Alcune delle cose più interessanti furono la visita al panificio-pasticceria gestito dal papà di uno degli alunni e quella alla tintoria-lavanderia in cui operavano i genitori di un altro.

Ci appassionarono in particolare le macchine e i processi di lavorazione che i piccoli alunni di classe prima seppero rilevare, poi disegnare e codificare a grandi linee.

Ne nacque un bel librino, pieno di scritti e di immagini realizzati da loro.
Alunni e genitori lo apprezzarono molto e furono fieri di aver iniziato così la loro carriera scolastica.

Se non ricordo male, quello fu l’anno dell’incidente di Villeneuve… L’episodio ci colpì molto sia per la vicinanza spaziale, sia per la notorietà del grande pilota che comunque, pur nell’orrore di quanto capitato, riuscì a salvare la vita.
Non era mai accaduto niente di simile prima e tutti ne furono molto scossi, grandi e piccini.

Per raggiungere questa scuola da casa mia, percorrevo un bel pezzo di strada, forse anche una ventina di chilometri.

Uno dei primi giorni la mia Wolksvagen, un maggiolino bianco,  mi prese fuoco.
Un gentile automobilista dietro di me, dopo avermelo segnalato, spense il piccolo incendio con un estintore che lui aveva a bordo.
Che civiltà!

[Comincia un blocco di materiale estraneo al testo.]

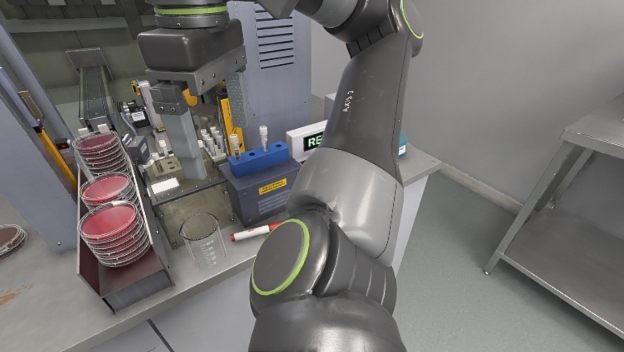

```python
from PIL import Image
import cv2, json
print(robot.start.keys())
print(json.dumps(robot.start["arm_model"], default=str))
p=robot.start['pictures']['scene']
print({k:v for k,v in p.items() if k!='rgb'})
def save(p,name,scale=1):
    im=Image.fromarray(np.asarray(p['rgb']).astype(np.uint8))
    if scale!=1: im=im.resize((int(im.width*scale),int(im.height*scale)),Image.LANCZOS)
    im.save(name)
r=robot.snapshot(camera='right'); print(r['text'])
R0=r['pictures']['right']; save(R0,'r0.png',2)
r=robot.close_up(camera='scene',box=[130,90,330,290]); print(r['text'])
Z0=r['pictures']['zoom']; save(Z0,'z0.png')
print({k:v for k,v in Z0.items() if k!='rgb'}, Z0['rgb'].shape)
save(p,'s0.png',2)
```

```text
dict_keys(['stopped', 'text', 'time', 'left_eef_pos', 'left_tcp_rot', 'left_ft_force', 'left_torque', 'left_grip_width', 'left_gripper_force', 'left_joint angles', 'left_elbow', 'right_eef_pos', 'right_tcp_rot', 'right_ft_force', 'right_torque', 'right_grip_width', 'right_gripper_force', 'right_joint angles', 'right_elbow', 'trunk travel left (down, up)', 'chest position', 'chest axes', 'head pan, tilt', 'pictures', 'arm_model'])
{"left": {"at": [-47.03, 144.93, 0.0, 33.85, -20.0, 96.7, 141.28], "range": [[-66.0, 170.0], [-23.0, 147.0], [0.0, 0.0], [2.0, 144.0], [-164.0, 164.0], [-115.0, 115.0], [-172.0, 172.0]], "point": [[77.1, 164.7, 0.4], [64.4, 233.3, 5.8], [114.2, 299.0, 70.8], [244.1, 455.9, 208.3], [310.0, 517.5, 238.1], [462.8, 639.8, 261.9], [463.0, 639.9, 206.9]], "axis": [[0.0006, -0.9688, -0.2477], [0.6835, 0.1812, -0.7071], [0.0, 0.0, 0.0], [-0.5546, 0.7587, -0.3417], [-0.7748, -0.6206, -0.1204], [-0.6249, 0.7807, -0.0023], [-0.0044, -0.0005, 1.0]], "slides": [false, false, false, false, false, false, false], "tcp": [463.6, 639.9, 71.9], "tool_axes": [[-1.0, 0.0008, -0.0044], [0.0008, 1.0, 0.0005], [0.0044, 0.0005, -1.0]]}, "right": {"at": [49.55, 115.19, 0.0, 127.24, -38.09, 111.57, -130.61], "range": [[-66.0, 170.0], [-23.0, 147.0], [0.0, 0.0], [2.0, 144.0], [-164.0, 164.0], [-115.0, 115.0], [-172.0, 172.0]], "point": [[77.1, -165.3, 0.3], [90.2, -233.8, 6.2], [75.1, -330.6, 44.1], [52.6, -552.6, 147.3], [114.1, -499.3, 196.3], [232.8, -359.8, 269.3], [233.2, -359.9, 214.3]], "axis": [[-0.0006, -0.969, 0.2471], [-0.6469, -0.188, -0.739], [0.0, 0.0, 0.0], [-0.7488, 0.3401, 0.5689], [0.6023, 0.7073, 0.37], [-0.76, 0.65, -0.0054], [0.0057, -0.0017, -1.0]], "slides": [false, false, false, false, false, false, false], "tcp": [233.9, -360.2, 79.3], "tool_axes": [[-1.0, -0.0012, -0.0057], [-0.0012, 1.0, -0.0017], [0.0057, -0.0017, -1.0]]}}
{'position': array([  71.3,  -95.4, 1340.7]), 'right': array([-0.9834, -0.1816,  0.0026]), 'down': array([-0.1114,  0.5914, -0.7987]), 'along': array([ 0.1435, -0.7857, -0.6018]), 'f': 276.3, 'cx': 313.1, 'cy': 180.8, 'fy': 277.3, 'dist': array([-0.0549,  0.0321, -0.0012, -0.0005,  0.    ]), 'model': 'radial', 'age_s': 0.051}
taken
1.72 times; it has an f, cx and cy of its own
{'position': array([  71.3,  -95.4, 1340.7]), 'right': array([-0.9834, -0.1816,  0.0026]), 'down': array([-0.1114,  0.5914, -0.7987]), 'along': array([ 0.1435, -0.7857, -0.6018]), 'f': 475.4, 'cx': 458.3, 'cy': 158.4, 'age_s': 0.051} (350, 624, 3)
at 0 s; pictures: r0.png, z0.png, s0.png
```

Non volle nemmeno essere risarcito per il costo della bomboletta!
Quel posto cominciava davvero a piacermi!

Dopo aver transitato per Spilamberto, la strada attraversava un bellissimo paesaggio caratterizzato da frutteti a perdita d’occhio.
Quello era il comprensorio di Castelvetro e di Vignola, per cui a destra, a sinistra, davanti e dietro, ovunque guardassi, non vedevo che viti e magnifici ciliegi!

Inizialmente ci furono gialli, marroni sfumati di arancio e di rosso, poi gli scheletrici rami, abilmente tenuti in ordinate raggiere, filtravano neri attraverso le umide brume, nascondendosi al freddo.
Sempre però vivevo profondamente il paesaggio intorno a me e il mio rientro a casa in quella atmosfera magica mi riempiva di grande gioia.

Non vi dico in primavera che spettacolo fu allestito in esclusiva per me che lo sapevo apprezzare!
Decine e decine e decine di ciliegi in fiore riempirono i campi, neppure una foglia verde ne spezzava l’incanto.
Leggiadre trine di nuvole bianche apparvero all’improvviso, nell’incanto dell’aria vaporosa della Pianura Padana che stemperava i colori del cielo e del sole.

Fu un’emozione indescrivibile la prima volta, ma anche tutte le altre, perché la prospettiva variava con lo scorrere della strada, mentre la mente si riempiva di poesia che voleva in qualche modo uscire dal cuore.

Scrissi più di un verso a tal proposito, perché la vita in me urgeva di essere ascoltata.

Quello fu un periodo bello e pieno di grazia.
Ho sempre pensato che la maternità acuisca tutte le facoltà della persona e le fa credere che ogni cosa sia possibile, avvicinando alla divinità.
Un simile spettacolo mi faceva da cassa di risonanza tale che oggi ho ancora integre in me quelle immagini indimenticabili.

Di quella primavera, però, ho anche un triste ricordo. Due uccellini, impazziti dalla frenesia d’amore, volarono in picchiata verso la mia automobile… uno di loro rimase sull’asfalto. 
Una tragedia si consumò davanti ai miei occhi lasciandomi l’amaro in bocca per parecchi giorni.





🤔 Riflessioni

🐝 Quali sono i punti di forza?

✔  Il rapporto con il tessuto sociale.
✔  Le relazioni profonde e di collaborazione con i genitori.
✔  La scelta di attività di indagine dello spazio-tempo vicini.
✔  Il collegamento di tutti gli sviluppi disciplinari in un progetto unico e concreto.